In risposta alla sollevazione popolare, il Primo Ministro irakeno Adel Abdul Mahdi ha chiesto in via formale al Parlamento di rimuovere dall’incarico al-Sultan. Secondo l’ordinamento del Paese l’assemblea ha il potere di decidere il licenziamento degli amministratori locali (fra i quali i governatori) su indicazione del premier, in caso di vicende di particolare gravità. Insieme al governatore sono stati licenziati anche i due vice, ottemperando alla richiesta del capo del governo. 

Nella missiva inviata ai deputati, Mahdi ha accusato al-Sultan e i suoi collaboratori di negligenza, mancato adempimento dei propri doveri e ha inoltre parlato di prove che mostrano una cattiva gestione di fondi pubblici e abuso di potere.

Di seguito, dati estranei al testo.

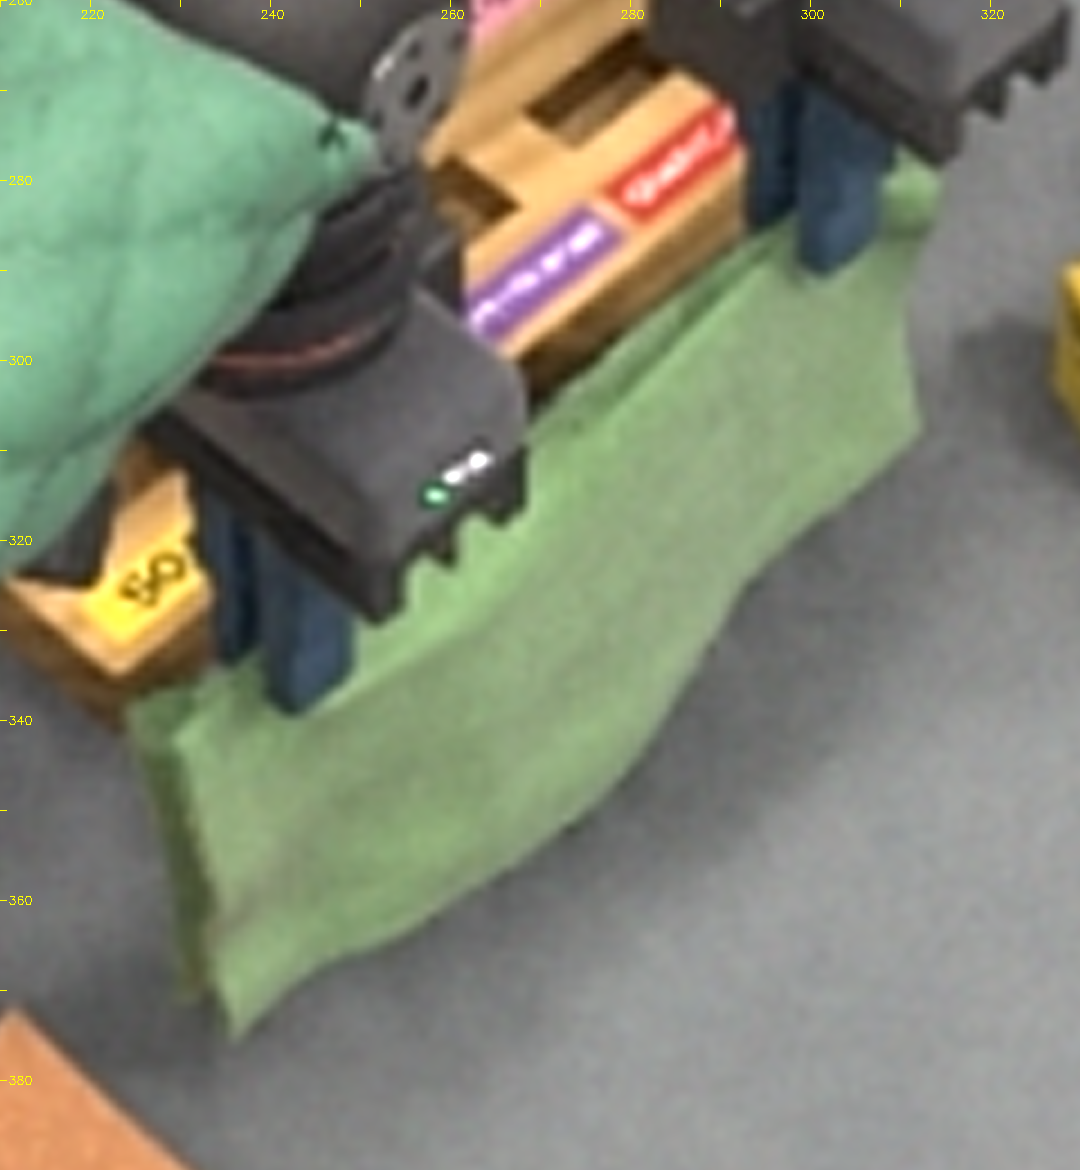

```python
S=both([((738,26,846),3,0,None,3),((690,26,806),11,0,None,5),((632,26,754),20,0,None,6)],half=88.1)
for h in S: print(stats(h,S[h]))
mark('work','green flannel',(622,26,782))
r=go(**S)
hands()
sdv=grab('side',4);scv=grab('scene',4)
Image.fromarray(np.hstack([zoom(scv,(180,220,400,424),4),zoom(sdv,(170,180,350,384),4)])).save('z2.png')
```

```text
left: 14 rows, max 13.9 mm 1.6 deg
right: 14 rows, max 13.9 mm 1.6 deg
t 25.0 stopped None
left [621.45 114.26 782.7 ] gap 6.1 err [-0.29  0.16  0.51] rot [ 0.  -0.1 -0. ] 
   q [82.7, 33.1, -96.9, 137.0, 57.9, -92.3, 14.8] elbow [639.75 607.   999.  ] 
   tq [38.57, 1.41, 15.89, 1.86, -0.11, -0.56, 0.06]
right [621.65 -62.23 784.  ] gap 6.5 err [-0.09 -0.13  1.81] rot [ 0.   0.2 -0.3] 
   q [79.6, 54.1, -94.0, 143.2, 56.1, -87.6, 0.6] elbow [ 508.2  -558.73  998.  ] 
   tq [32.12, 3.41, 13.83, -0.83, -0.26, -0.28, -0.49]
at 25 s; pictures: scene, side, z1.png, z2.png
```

Secondo alcune fonti locali l’imbarcazione portava un numero cinque volte superiore di persone rispetto alla propria capacità massima. 

La nave, adibita al trasporto persone, era gremita di famiglie e turisti che celebravano il Nowrūz (capodanno curdo) ed era diretta all’isola di Umm Rabaen, località turistica circa 4 km a nord del centro della città di Mosul. Secondo quanto emerso da alcuni filmati, il traghetto si sarebbe inclinato all’improvviso sulla destra imbarcando acqua, per poi capovolgersi ed essere trascinato a valle dalle acque impetuose del fiume.

La tragedia del traghetto è stato l’ultimo, decisivo episodio che ha segnato la cacciata di al-Sultan, da oltre due anni nel mirino del governo centrale perché sospettato di corruzione. Negli ultimi giorni Mosul è stata teatro di proteste quotidiane da parte di cittadini inferociti. “La città deve tornare alla vita di sempre” sottolinea il generale Najim Abed al-Jabouri, uno dei tre uomini che compongono l’unità di crisi voluta dal premier per governare la fase di transizione nella metropoli del nord. “Vanno spenti i focolai di tensione”. Gli fa eco il collega Muzahim al-Khayat, rettore dell’università cittadina, secondo cui “va lanciato alla popolazione un chiaro messaggio improntato alla trasparenza: siamo qui per la gente, altrimenti finiremo per perdere la città come avvenuto nel 2014” con l’ascesa dei jihadisti dello Stato islamico.